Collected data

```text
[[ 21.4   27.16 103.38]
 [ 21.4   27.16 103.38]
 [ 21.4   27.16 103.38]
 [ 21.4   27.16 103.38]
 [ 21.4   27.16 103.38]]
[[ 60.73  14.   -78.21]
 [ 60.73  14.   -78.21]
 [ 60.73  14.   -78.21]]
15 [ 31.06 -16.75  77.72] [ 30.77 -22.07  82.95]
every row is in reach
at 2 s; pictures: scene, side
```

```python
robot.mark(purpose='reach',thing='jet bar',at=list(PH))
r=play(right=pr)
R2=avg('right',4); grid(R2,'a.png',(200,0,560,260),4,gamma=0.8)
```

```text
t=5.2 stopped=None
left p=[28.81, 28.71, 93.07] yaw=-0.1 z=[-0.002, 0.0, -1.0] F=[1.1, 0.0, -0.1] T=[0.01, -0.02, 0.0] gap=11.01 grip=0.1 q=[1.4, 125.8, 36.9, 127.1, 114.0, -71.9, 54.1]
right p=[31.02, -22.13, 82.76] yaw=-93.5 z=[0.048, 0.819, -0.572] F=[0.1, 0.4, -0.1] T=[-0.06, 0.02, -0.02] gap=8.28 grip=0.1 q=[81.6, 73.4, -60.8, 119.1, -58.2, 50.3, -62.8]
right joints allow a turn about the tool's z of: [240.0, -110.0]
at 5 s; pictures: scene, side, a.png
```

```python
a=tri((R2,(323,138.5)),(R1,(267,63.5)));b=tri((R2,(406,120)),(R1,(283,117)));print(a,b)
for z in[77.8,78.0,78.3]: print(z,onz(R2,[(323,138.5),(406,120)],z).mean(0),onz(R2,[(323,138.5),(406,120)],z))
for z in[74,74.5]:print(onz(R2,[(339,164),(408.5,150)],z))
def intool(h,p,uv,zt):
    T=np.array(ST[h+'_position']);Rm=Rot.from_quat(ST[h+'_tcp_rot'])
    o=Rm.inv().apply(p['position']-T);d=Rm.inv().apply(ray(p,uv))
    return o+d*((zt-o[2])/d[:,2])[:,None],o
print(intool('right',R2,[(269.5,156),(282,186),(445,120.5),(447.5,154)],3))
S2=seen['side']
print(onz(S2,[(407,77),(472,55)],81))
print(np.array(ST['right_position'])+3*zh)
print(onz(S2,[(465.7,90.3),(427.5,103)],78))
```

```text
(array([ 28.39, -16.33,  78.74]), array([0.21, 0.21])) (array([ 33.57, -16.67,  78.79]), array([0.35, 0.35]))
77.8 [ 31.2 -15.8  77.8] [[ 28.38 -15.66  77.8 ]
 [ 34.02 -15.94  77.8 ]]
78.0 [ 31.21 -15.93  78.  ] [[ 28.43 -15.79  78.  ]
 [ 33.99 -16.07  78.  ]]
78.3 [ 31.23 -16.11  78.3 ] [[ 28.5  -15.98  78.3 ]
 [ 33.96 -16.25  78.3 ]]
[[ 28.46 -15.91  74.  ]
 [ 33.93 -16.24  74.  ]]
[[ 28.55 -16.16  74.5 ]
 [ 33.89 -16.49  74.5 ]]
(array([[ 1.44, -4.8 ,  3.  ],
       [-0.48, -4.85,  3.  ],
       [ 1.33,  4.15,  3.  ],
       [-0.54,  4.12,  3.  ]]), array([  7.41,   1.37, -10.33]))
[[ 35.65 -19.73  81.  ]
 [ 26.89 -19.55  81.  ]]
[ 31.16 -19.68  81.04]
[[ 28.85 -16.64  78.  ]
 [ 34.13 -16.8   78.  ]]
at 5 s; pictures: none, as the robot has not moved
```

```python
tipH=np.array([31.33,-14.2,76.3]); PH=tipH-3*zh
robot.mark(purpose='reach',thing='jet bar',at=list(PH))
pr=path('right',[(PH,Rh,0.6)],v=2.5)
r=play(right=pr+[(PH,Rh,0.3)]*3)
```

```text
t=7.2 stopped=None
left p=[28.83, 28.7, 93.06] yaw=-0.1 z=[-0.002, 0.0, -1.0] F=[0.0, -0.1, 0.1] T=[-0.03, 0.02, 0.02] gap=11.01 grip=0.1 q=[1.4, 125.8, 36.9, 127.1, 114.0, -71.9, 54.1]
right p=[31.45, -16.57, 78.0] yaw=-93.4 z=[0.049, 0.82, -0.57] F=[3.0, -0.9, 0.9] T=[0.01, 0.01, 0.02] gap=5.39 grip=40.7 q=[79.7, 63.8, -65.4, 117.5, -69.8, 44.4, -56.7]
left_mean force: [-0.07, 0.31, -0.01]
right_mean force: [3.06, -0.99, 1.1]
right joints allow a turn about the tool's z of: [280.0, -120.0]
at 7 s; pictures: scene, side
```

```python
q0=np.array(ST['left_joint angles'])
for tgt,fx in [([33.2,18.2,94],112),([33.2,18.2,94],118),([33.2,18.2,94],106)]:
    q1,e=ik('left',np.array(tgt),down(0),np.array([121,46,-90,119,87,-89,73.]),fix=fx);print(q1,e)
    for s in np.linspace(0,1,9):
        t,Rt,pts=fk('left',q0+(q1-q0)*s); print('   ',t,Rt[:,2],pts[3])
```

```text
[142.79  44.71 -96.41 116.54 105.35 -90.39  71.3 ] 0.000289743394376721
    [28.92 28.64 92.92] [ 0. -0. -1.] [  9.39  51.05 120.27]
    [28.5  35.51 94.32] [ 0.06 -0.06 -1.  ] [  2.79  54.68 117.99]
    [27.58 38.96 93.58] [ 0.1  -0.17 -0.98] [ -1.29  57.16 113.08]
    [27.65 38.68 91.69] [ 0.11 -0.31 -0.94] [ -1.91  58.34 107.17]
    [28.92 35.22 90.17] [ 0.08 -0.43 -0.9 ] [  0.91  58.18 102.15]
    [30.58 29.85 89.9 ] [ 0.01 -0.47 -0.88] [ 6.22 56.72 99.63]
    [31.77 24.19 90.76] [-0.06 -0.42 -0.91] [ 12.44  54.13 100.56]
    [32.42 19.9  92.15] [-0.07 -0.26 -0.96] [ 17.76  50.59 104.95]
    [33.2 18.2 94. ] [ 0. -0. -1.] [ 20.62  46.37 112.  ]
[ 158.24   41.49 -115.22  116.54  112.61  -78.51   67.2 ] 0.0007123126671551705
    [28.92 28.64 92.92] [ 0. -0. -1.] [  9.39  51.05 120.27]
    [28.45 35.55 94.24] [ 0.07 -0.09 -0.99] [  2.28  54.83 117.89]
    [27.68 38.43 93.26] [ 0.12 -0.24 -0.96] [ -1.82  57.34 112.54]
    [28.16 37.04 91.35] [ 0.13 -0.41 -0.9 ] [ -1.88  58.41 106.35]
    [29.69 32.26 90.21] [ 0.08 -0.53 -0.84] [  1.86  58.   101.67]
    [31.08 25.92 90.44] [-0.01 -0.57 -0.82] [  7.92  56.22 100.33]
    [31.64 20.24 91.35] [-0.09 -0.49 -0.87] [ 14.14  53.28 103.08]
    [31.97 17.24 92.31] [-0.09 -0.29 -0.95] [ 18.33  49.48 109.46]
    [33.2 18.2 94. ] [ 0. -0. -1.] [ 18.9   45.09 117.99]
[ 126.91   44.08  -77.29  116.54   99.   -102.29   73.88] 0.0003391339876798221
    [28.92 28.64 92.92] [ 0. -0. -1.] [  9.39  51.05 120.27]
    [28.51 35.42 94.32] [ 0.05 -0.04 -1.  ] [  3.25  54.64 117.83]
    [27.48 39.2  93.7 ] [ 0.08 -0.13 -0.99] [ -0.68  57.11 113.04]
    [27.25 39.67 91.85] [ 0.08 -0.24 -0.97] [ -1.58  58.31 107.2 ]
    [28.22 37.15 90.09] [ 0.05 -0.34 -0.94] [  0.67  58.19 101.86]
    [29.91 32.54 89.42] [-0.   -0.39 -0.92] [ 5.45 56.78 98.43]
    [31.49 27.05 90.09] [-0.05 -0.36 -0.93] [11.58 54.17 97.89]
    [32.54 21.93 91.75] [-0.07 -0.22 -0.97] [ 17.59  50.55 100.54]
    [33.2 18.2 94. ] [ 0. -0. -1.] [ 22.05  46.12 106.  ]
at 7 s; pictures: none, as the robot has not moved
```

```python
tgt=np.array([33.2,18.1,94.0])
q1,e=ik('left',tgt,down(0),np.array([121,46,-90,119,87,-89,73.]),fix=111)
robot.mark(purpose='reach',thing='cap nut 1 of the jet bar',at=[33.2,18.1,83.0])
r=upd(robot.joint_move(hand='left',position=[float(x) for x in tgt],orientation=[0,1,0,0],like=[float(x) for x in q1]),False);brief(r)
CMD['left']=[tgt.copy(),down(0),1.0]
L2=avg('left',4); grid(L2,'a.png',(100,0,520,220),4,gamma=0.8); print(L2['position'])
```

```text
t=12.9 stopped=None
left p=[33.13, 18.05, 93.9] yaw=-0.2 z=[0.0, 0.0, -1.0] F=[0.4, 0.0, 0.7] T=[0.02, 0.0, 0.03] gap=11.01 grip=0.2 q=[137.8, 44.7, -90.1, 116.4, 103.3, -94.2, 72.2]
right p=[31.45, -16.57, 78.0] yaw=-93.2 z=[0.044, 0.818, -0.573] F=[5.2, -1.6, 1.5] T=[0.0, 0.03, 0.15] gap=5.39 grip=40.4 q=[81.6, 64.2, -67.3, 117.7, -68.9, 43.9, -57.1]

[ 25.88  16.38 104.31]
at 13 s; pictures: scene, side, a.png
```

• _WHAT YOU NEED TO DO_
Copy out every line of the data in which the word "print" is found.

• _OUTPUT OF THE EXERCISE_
a=tri((R2,(323,138.5)),(R1,(267,63.5)));b=tri((R2,(406,120)),(R1,(283,117)));print(a,b)
for z in[77.8,78.0,78.3]: print(z,onz(R2,[(323,138.5),(406,120)],z).mean(0),onz(R2,[(323,138.5),(406,120)],z))
for z in[74,74.5]:print(onz(R2,[(339,164),(408.5,150)],z))
print(intool('right',R2,[(269.5,156),(282,186),(445,120.5),(447.5,154)],3))
print(onz(S2,[(407,77),(472,55)],81))
print(np.array(ST['right_position'])+3*zh)
print(onz(S2,[(465.7,90.3),(427.5,103)],78))
    q1,e=ik('left',np.array(tgt),down(0),np.array([121,46,-90,119,87,-89,73.]),fix=fx);print(q1,e)
        t,Rt,pts=fk('left',q0+(q1-q0)*s); print('   ',t,Rt[:,2],pts[3])
L2=avg('left',4); grid(L2,'a.png',(100,0,520,220),4,gamma=0.8); print(L2['position'])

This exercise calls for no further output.